Piecewise geodesic interpolation is continuous in time, but not differentiable, and will certainly be too sensitive to noise, even when using inexact interpolation. Time differentiability of the solution can be obtained by controlling the second derivative of \(\gamma \) instead of the first derivative in (13.5), leading to a Riemannian generalization of interpolating splines. As discussed in Sect. B.6.4, curve acceleration in Riemannian manifolds involves the covariant derivative, and a formulation of the Riemannian spline problem can be obtained by replacing \(\dot{\gamma }(t)\) by \(\nabla _{\dot{\gamma }(t)}\dot{\gamma }(t)\) in (13.5) [220]. The analysis of the new variational problem becomes more involved when studied intrinsically on the manifold, and here we restrict to situations in which one can work in a local chart, and take advantage of the Hamiltonian formulation of geodesics described in Sect. B.6.6. Using the notation of this section we let S(m) be the representation of the metric in the chart, so that \(\Vert h\Vert ^2_m = h^T S(m) h\), with the notation abuse of using h in order to represent a vector in \(T_mM\) and its expression in a chart. Letting \(H(m, a) = a^T S(m)^{-1} a/2\), with \(a\in T_mM^*\), the geodesic equations in Hamiltonian form are

$$ \left\{ \begin{aligned}&\partial _t m = S(m)^{-1} a\\&\partial _t a + \frac{1}{2} \partial _m(a^TS(m)^{-1}a) = 0. \end{aligned} \right. $$

Moreover, given a curve \(\gamma \) on M (not necessarily a geodesic), one has, letting \(a(t) = S(\gamma (t))\dot{\gamma }(t)\),

$$ \nabla _{\dot{\gamma }}\dot{\gamma }= S(\gamma )^{-1}\left( \partial _t a + \frac{1}{2} \partial _\gamma (a^TS(\gamma )^{-1}a)\right) . $$

One can then reformulate the Riemannian spline problem as an optimal control problem, with state \((\gamma , a)\) and control u, minimizing

$$ \frac{\lambda _0}{2} \Vert h_0\Vert _{{\bar{m}}_0}^2 + \frac{\lambda }{2} \int _0^1 u(t)^T S(\gamma (t))^{-1} u(t)\, dt + \sum _{k=1}^N U(\gamma (\tau _k), m_k) $$

subject to the state equation

$$ \left\{ \begin{aligned}&\partial _t \gamma = S(\gamma )^{-1} a\\&\partial _t a + \frac{1}{2} \partial _\gamma (a^TS(\gamma )^{-1}a) = u \end{aligned} \right. $$

with initial condition \(\gamma (0) = {\mathrm {Exp}}_{{\bar{m}}_0}(h_0)\) and free condition for a(0).
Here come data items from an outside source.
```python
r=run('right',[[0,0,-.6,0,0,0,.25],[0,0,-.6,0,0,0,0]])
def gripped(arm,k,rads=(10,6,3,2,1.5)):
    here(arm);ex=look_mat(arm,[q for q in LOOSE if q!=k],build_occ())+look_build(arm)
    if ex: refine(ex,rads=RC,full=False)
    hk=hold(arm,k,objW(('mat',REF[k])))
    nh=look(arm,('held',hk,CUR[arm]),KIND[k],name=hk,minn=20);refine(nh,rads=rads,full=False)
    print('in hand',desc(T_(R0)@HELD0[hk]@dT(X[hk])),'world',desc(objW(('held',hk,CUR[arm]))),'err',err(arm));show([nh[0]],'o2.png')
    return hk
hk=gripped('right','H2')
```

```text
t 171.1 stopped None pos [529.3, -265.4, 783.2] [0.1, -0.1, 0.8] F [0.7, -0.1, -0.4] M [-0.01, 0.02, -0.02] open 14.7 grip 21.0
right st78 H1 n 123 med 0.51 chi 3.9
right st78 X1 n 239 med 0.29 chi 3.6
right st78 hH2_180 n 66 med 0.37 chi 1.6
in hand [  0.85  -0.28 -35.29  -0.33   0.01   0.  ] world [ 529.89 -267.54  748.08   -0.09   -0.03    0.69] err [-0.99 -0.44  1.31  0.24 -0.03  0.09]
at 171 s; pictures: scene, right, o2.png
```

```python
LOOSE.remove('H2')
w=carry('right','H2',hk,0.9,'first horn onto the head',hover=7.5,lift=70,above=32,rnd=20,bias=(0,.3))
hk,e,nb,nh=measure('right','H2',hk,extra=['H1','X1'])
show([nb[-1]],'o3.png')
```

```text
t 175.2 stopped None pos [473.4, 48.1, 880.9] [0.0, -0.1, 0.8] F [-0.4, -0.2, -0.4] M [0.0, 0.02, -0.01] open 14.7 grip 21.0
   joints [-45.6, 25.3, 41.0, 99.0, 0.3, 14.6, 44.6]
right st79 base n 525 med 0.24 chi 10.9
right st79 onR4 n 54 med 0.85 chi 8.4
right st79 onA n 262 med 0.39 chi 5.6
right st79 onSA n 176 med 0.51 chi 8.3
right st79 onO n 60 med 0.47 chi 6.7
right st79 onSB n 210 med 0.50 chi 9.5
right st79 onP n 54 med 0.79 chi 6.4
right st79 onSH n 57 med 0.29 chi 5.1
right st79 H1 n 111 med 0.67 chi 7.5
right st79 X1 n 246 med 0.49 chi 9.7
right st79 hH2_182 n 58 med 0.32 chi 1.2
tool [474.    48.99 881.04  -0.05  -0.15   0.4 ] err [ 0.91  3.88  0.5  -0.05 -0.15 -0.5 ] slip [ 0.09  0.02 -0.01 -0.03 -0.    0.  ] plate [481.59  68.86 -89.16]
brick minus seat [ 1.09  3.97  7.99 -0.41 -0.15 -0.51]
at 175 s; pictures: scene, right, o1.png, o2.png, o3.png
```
One can consider higher-order Riemannian splines by iterating covariant derivatives (see, e.g., [122, 182]). This approach to the spline problem was introduced for shape spaces with a Riemannian metric induced by diffeomorphisms in [284], with further developments in [265]. In this case, one can take advantage of the right-invariance of the metric in the group to reformulate the problem as minimizing

$$ \frac{\lambda _0}{2} \Vert v_0\Vert _{V}^2 + \frac{\lambda }{2} \int _0^1 \Vert u(t)\Vert ^2\, dt + \sum _{k=1}^N U(\varphi _{0\tau _k}^v \circ {\mathrm {Exp}}_{{\mathrm {id}}}({v_0})\cdot {\bar{m}}_0, m_k) $$

subject to

$$ \left\{ \begin{aligned}&\partial _t \gamma = ({\mathbb {K}}\rho )\cdot \gamma \\&\partial _t \rho + \mathrm {ad}^*_{{\mathbb {K}}\rho }\rho = u \end{aligned} \right. $$

with \(\rho , u\in V^*\), \({\mathbb {K}}\) the inverse duality operator of V, and where the second equation in the system is the EPDiff equation. Notice that the norm on u in the integral is left unspecified, and there is much flexibility in choosing it, because u now belongs to a fixed space, \(V^*\). One can take, in particular, any metric on a space \(W^*\) that is continuously embedded in \(V^*\) (so that V is embedded in W), bringing more regularity constraints to the control u. This includes, in particular, the \(L^2\) norm, which significantly simplifies the implementation of the problem. Figures 13.2, 13.3, 13.4, 13.5 and 13.6 compares the interpolation schemes on a sequence of four target surfaces. The piecewise geodesic and spline methods interpolate the target almost exactly, with some small differences at intermediate points. The geodesic interpolation is more regular, but makes large errors interpolating the sequence. The difference between the methods is especially apparent when plotting the volumes of the interpolated surfaces over time (Fig. 13.6).

Fig. 13.2

Time series with four surfaces: left to right: \(t=1, 2, 3, 4\)

Fig. 13.3

Piecewise geodesic interpolation of sequence in Fig. 13.2 with seven time points (left to right and top to bottom): \(t=1, 1.5, 2, 2.5, 3, 3.5, 4\)

Fig. 13.4

Spline interpolation of sequence in Fig. 13.2 with seven time points (left to right and top to bottom): \(t=1, 1.5, 2, 2.5, 3, 3.5, 4\)

Fig. 13.5

Geodesic interpolation of sequence in Fig. 13.2 with seven time points (left to right and top to bottom): \(t=1, 1.5, 2, 2.5, 3, 3.5, 4\)

Fig. 13.6

Evolution of the volumes of the interpolated surfaces in Fig. 13.2. The first leg of the trajectory (from time 0 to 1) is the adjustment of the baseline starting with the volume of the “hypertemplate”. The dots that follow are the volumes of the target surfaces. The time interpolation step is \(\delta t = 0.1\). From left to right: piecewise geodesic, spline and geodesic

13.3.2 Multiple Trajectories

We now consider the situation in which several time series are observed, and start with the problem of computing an average trajectory from them. Assume, to begin with, that one observes full trajectories in the form of functions \(m_k: [0,1] \rightarrow M\) (assuming that the time interval has been rescaled to [0, 1]), for \(k=1, \ldots , n\). The goal is to compute an average trajectory \(\bar{m}\).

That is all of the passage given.